An investor buys 300 units of an energy pipeline partnership because the yield looks irresistible — 7% or 8%, paid quarterly, far above what any dividend stock or bond offers. The checks arrive on schedule. Then March comes, and instead of a tidy 1099-DIV, a thick package shows up labeled Schedule K-1. It has boxes for income earned in seven states, a footnote about "ordinary gain under Section 751," and a warning that the units should never have been held in an IRA.
What looked like a simple high-yield investment turns out to be a tax compliance project. Master Limited Partnerships (MLPs) are not bad investments, but they are taxed unlike anything else a retail investor is likely to own. Understanding the K-1 before you buy — not the following April — is the difference between a smooth holding period and an expensive surprise.
This guide walks through the four issues that catch MLP investors off guard: how distributions and basis actually work, why an IRA is the worst place to put one, what happens to your tax bill when you sell, and which states expect a return from you.
What an MLP Actually Is
A Master Limited Partnership is a publicly traded business — usually in energy infrastructure like pipelines, storage terminals, or natural gas processing — that is organized as a partnership rather than a corporation. Familiar names include Enterprise Products Partners and Energy Transfer.

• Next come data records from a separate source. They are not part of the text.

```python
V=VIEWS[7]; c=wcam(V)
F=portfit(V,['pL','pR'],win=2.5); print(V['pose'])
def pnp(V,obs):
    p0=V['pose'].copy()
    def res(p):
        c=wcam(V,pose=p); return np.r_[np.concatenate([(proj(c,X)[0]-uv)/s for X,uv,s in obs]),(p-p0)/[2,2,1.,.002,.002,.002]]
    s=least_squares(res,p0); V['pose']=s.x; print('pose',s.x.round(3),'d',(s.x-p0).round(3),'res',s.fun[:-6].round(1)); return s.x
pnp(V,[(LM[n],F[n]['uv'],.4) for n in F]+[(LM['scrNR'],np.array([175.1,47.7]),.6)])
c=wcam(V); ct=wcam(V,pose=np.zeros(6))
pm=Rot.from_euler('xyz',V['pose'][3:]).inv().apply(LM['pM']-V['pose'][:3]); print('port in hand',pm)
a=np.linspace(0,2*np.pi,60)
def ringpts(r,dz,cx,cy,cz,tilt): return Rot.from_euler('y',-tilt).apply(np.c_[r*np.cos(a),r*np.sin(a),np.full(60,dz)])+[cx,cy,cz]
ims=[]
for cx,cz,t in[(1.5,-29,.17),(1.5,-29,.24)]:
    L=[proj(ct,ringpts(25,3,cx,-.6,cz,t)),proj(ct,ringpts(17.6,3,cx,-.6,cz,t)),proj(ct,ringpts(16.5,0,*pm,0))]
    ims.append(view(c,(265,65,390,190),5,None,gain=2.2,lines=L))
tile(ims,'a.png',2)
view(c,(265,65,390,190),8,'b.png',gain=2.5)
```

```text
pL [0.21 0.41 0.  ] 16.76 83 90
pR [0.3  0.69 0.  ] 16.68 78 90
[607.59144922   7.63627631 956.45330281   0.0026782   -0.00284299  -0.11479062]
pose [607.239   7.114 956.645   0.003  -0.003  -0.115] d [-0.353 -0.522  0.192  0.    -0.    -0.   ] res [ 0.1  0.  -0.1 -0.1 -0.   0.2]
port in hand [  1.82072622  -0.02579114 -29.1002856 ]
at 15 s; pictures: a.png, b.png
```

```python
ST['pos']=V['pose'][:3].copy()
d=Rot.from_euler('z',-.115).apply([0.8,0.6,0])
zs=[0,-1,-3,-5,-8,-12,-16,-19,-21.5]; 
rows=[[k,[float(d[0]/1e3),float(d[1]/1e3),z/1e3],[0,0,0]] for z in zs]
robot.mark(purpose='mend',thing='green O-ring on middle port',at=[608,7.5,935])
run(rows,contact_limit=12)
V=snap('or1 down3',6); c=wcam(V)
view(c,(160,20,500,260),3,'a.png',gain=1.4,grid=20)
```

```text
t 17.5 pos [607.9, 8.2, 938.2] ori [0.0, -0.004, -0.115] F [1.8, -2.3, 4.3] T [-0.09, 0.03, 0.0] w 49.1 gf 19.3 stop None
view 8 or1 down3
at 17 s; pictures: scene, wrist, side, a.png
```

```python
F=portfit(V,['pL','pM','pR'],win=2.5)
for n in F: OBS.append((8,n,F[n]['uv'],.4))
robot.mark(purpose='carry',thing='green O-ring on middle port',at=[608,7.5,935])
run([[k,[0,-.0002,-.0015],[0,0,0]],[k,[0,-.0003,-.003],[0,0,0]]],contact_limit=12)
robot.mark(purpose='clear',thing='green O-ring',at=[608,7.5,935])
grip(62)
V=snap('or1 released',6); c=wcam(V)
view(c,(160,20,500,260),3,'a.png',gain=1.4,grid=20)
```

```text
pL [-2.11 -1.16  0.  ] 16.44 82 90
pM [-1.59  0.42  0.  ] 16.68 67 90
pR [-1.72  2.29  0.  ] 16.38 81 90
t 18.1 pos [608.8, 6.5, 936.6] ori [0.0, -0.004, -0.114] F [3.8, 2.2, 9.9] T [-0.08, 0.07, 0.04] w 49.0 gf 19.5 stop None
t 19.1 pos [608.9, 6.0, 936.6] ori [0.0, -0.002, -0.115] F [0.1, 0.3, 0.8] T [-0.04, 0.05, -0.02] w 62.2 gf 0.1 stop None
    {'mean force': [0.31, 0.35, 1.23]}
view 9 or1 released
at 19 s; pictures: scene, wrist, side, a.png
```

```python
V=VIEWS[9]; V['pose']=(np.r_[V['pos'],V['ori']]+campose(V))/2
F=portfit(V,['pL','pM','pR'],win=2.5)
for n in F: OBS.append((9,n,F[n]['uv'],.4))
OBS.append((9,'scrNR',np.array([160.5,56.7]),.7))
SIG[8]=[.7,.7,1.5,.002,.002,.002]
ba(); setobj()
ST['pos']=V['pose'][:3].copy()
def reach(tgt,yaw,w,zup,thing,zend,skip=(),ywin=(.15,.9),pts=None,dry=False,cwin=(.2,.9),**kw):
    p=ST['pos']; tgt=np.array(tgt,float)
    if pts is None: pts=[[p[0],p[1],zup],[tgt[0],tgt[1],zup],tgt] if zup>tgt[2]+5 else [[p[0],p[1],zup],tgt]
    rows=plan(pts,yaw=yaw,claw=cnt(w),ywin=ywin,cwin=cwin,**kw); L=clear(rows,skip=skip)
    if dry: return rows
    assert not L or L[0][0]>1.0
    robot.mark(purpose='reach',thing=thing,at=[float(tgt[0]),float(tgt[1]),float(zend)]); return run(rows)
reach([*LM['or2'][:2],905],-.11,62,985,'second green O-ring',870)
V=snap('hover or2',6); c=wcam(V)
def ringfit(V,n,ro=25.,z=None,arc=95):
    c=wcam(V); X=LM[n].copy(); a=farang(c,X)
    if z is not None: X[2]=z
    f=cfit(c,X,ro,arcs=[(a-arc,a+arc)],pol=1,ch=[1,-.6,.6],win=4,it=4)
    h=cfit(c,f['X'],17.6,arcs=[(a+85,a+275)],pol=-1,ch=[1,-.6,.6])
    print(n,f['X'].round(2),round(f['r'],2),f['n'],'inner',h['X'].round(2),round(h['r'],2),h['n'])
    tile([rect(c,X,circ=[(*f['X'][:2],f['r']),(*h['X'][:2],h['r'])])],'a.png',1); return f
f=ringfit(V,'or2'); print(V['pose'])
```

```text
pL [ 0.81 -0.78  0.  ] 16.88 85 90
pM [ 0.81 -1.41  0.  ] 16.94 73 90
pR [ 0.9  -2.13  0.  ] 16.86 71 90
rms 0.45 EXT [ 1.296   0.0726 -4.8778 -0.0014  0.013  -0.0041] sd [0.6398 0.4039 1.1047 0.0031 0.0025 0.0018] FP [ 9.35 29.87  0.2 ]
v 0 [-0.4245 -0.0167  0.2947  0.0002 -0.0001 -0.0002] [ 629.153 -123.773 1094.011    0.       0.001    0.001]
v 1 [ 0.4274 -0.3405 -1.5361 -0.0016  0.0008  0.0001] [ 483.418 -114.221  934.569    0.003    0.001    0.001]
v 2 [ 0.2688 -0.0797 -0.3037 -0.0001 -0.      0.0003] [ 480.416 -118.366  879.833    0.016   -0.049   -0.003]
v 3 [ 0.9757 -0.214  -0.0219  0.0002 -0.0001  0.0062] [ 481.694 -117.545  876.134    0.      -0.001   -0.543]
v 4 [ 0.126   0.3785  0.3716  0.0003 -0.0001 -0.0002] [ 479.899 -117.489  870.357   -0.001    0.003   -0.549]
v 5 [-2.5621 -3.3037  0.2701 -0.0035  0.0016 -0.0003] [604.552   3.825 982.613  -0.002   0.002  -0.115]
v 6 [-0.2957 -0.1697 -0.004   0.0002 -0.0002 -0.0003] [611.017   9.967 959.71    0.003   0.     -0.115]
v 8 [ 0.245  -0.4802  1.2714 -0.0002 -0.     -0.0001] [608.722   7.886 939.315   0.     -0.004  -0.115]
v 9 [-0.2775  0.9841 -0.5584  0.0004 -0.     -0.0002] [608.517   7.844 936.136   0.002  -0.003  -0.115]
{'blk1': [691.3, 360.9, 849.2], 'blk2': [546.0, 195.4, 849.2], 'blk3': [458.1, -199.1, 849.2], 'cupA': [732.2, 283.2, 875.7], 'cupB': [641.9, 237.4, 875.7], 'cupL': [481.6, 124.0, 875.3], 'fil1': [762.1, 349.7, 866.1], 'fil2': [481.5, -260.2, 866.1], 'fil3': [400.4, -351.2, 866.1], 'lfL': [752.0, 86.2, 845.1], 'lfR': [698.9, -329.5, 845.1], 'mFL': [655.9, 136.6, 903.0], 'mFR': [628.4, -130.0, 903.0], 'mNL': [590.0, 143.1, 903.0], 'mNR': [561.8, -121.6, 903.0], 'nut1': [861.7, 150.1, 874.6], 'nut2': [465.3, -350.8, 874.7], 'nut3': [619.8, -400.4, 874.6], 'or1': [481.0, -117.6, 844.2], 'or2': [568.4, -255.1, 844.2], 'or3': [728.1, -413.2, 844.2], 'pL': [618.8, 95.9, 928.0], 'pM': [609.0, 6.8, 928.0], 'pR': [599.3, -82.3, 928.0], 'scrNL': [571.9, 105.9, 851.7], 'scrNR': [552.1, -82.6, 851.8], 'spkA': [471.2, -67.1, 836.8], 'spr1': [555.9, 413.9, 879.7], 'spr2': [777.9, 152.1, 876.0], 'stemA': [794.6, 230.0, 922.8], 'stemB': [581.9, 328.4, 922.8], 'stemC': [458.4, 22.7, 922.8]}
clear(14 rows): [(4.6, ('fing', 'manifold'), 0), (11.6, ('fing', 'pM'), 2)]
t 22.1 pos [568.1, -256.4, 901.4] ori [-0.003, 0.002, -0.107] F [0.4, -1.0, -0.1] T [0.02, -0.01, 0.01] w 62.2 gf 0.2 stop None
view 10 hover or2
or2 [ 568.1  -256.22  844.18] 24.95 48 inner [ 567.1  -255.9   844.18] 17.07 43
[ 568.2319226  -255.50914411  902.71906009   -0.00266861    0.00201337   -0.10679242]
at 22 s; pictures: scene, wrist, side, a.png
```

The structure matters because partnerships do not pay corporate income tax. Instead, every item of income, deduction, gain, and loss "passes through" to the unitholders in proportion to their ownership. When you buy units, you are not a shareholder receiving dividends. You are a limited partner earning a share of an operating business. That single fact drives everything that follows.
Because the income passes through, the partnership cannot send you a 1099-DIV. It must send you a Schedule K-1 (Form 1065), which reports your allocated share of the partnership's results — whether or not any cash changed hands.
Issue 1: Distributions Are Not Dividends — They Reduce Your Basis
The most useful thing to understand about MLPs is the gap between the cash you receive and the income you are taxed on.
When an MLP pays you a quarterly distribution, that cash is generally not immediately taxable. The partnership generates large depreciation deductions on its pipelines and facilities, which often shrink its taxable income to a small fraction of the cash it distributes. So most of your distribution is treated as a return of capital.
A return of capital is not free money — it is a reduction of your cost basis. Here is how your basis moves over a holding period:
- Starting basis: what you paid for the units.
- Plus your share of partnership income (Box 1 and related boxes on the K-1).
- Minus your share of deductions, especially depreciation.
- Minus the cash distributions you received.
A simple example. You buy 300 units for $9,000. Over the next year you receive $640 in cash distributions, but your K-1 allocates you only $90 of net taxable income. Your basis adjusts roughly like this:
Starting basis $9,000
+ Allocated income $90
- Cash distributions $640
= Adjusted basis $8,450You received $640 in cash but reported only $90 of taxable income for the year. The other $550 was tax-deferred — it quietly lowered your basis instead.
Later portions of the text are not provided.